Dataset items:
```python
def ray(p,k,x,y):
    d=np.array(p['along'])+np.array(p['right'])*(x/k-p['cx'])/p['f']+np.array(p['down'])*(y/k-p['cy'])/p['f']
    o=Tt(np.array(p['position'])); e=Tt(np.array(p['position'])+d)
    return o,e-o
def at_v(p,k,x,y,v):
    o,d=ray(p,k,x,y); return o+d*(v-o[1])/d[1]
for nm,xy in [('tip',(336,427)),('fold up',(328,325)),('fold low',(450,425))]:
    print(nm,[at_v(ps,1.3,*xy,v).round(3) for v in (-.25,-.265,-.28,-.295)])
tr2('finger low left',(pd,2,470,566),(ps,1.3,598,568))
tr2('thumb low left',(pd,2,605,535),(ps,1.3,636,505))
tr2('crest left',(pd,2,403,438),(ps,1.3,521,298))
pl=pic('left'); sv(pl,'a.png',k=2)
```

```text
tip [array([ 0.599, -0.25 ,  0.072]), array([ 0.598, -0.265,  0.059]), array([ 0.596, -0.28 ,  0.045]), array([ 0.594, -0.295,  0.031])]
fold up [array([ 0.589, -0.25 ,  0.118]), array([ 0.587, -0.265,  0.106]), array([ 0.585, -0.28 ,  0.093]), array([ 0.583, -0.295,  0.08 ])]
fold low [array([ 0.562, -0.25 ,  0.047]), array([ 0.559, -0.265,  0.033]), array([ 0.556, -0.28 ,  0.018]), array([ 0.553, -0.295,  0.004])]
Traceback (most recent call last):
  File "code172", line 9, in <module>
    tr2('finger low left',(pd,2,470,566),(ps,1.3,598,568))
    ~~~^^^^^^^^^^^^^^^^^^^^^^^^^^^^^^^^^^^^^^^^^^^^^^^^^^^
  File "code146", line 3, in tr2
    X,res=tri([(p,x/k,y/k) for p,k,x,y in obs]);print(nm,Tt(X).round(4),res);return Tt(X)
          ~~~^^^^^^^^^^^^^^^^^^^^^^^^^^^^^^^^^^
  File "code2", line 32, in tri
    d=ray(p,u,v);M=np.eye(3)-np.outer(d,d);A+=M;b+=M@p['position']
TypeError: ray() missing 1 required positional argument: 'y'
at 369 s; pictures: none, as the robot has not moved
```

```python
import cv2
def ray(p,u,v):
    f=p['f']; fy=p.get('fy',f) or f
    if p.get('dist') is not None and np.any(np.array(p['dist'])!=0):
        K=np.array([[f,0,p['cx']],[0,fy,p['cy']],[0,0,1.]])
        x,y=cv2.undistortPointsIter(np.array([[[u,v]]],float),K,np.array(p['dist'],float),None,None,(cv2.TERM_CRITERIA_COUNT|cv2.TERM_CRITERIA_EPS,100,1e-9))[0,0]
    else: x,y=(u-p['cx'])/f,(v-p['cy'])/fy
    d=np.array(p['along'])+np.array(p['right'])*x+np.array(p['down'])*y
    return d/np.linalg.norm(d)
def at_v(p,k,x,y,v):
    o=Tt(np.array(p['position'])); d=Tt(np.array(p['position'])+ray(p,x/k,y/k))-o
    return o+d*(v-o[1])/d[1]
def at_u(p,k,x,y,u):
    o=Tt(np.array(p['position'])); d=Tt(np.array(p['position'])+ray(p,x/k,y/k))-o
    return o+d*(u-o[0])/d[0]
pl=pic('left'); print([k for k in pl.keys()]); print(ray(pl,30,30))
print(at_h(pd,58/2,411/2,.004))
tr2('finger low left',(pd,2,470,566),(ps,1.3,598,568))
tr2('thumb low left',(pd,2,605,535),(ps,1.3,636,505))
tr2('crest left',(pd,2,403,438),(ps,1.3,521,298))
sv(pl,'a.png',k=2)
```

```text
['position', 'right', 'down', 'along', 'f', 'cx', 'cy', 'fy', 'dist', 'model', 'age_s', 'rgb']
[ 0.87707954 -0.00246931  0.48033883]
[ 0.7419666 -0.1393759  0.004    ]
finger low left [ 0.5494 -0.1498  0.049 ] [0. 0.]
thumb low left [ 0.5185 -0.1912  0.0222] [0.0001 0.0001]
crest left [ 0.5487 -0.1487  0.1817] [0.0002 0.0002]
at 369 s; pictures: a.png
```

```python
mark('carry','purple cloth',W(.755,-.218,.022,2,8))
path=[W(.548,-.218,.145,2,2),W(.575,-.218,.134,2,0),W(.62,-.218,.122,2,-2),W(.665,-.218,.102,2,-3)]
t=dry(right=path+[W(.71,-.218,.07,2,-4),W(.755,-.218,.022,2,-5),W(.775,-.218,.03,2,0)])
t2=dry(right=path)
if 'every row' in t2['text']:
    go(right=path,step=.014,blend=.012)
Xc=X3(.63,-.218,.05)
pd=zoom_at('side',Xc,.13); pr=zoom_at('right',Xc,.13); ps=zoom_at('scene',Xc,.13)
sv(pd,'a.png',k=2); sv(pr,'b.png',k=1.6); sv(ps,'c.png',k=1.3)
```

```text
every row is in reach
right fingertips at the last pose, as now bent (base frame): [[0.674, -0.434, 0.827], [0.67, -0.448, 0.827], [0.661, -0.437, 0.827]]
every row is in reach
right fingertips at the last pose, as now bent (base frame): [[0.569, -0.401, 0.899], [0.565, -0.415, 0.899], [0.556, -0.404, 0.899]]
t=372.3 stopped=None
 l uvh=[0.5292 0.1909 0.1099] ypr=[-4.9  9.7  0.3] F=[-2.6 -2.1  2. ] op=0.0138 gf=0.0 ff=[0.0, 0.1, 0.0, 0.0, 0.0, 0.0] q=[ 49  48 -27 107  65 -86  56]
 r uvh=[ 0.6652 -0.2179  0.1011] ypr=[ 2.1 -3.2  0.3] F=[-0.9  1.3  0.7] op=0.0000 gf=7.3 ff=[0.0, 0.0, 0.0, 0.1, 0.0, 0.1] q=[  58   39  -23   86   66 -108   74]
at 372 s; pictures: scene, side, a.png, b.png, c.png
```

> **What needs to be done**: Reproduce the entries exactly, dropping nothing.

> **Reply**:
```python
def ray(p,k,x,y):
    d=np.array(p['along'])+np.array(p['right'])*(x/k-p['cx'])/p['f']+np.array(p['down'])*(y/k-p['cy'])/p['f']
    o=Tt(np.array(p['position'])); e=Tt(np.array(p['position'])+d)
    return o,e-o
def at_v(p,k,x,y,v):
    o,d=ray(p,k,x,y); return o+d*(v-o[1])/d[1]
for nm,xy in [('tip',(336,427)),('fold up',(328,325)),('fold low',(450,425))]:
    print(nm,[at_v(ps,1.3,*xy,v).round(3) for v in (-.25,-.265,-.28,-.295)])
tr2('finger low left',(pd,2,470,566),(ps,1.3,598,568))
tr2('thumb low left',(pd,2,605,535),(ps,1.3,636,505))
tr2('crest left',(pd,2,403,438),(ps,1.3,521,298))
pl=pic('left'); sv(pl,'a.png',k=2)
```

```text
tip [array([ 0.599, -0.25 ,  0.072]), array([ 0.598, -0.265,  0.059]), array([ 0.596, -0.28 ,  0.045]), array([ 0.594, -0.295,  0.031])]
fold up [array([ 0.589, -0.25 ,  0.118]), array([ 0.587, -0.265,  0.106]), array([ 0.585, -0.28 ,  0.093]), array([ 0.583, -0.295,  0.08 ])]
fold low [array([ 0.562, -0.25 ,  0.047]), array([ 0.559, -0.265,  0.033]), array([ 0.556, -0.28 ,  0.018]), array([ 0.553, -0.295,  0.004])]
Traceback (most recent call last):
  File "code172", line 9, in <module>
    tr2('finger low left',(pd,2,470,566),(ps,1.3,598,568))
    ~~~^^^^^^^^^^^^^^^^^^^^^^^^^^^^^^^^^^^^^^^^^^^^^^^^^^^
  File "code146", line 3, in tr2
    X,res=tri([(p,x/k,y/k) for p,k,x,y in obs]);print(nm,Tt(X).round(4),res);return Tt(X)
          ~~~^^^^^^^^^^^^^^^^^^^^^^^^^^^^^^^^^^
  File "code2", line 32, in tri
    d=ray(p,u,v);M=np.eye(3)-np.outer(d,d);A+=M;b+=M@p['position']
TypeError: ray() missing 1 required positional argument: 'y'
at 369 s; pictures: none, as the robot has not moved
```

```python
import cv2
def ray(p,u,v):
    f=p['f']; fy=p.get('fy',f) or f
    if p.get('dist') is not None and np.any(np.array(p['dist'])!=0):
        K=np.array([[f,0,p['cx']],[0,fy,p['cy']],[0,0,1.]])
        x,y=cv2.undistortPointsIter(np.array([[[u,v]]],float),K,np.array(p['dist'],float),None,None,(cv2.TERM_CRITERIA_COUNT|cv2.TERM_CRITERIA_EPS,100,1e-9))[0,0]
    else: x,y=(u-p['cx'])/f,(v-p['cy'])/fy
    d=np.array(p['along'])+np.array(p['right'])*x+np.array(p['down'])*y
    return d/np.linalg.norm(d)
def at_v(p,k,x,y,v):
    o=Tt(np.array(p['position'])); d=Tt(np.array(p['position'])+ray(p,x/k,y/k))-o
    return o+d*(v-o[1])/d[1]
def at_u(p,k,x,y,u):
    o=Tt(np.array(p['position'])); d=Tt(np.array(p['position'])+ray(p,x/k,y/k))-o
    return o+d*(u-o[0])/d[0]
pl=pic('left'); print([k for k in pl.keys()]); print(ray(pl,30,30))
print(at_h(pd,58/2,411/2,.004))
tr2('finger low left',(pd,2,470,566),(ps,1.3,598,568))
tr2('thumb low left',(pd,2,605,535),(ps,1.3,636,505))
tr2('crest left',(pd,2,403,438),(ps,1.3,521,298))
sv(pl,'a.png',k=2)
```

```text
['position', 'right', 'down', 'along', 'f', 'cx', 'cy', 'fy', 'dist', 'model', 'age_s', 'rgb']
[ 0.87707954 -0.00246931  0.48033883]
[ 0.7419666 -0.1393759  0.004    ]
finger low left [ 0.5494 -0.1498  0.049 ] [0. 0.]
thumb low left [ 0.5185 -0.1912  0.0222] [0.0001 0.0001]
crest left [ 0.5487 -0.1487  0.1817] [0.0002 0.0002]
at 369 s; pictures: a.png
```

```python
mark('carry','purple cloth',W(.755,-.218,.022,2,8))
path=[W(.548,-.218,.145,2,2),W(.575,-.218,.134,2,0),W(.62,-.218,.122,2,-2),W(.665,-.218,.102,2,-3)]
t=dry(right=path+[W(.71,-.218,.07,2,-4),W(.755,-.218,.022,2,-5),W(.775,-.218,.03,2,0)])
t2=dry(right=path)
if 'every row' in t2['text']:
    go(right=path,step=.014,blend=.012)
Xc=X3(.63,-.218,.05)
pd=zoom_at('side',Xc,.13); pr=zoom_at('right',Xc,.13); ps=zoom_at('scene',Xc,.13)
sv(pd,'a.png',k=2); sv(pr,'b.png',k=1.6); sv(ps,'c.png',k=1.3)
```

```text
every row is in reach
right fingertips at the last pose, as now bent (base frame): [[0.674, -0.434, 0.827], [0.67, -0.448, 0.827], [0.661, -0.437, 0.827]]
every row is in reach
right fingertips at the last pose, as now bent (base frame): [[0.569, -0.401, 0.899], [0.565, -0.415, 0.899], [0.556, -0.404, 0.899]]
t=372.3 stopped=None
 l uvh=[0.5292 0.1909 0.1099] ypr=[-4.9  9.7  0.3] F=[-2.6 -2.1  2. ] op=0.0138 gf=0.0 ff=[0.0, 0.1, 0.0, 0.0, 0.0, 0.0] q=[ 49  48 -27 107  65 -86  56]
 r uvh=[ 0.6652 -0.2179  0.1011] ypr=[ 2.1 -3.2  0.3] F=[-0.9  1.3  0.7] op=0.0000 gf=7.3 ff=[0.0, 0.0, 0.0, 0.1, 0.0, 0.1] q=[  58   39  -23   86   66 -108   74]
at 372 s; pictures: scene, side, a.png, b.png, c.png
```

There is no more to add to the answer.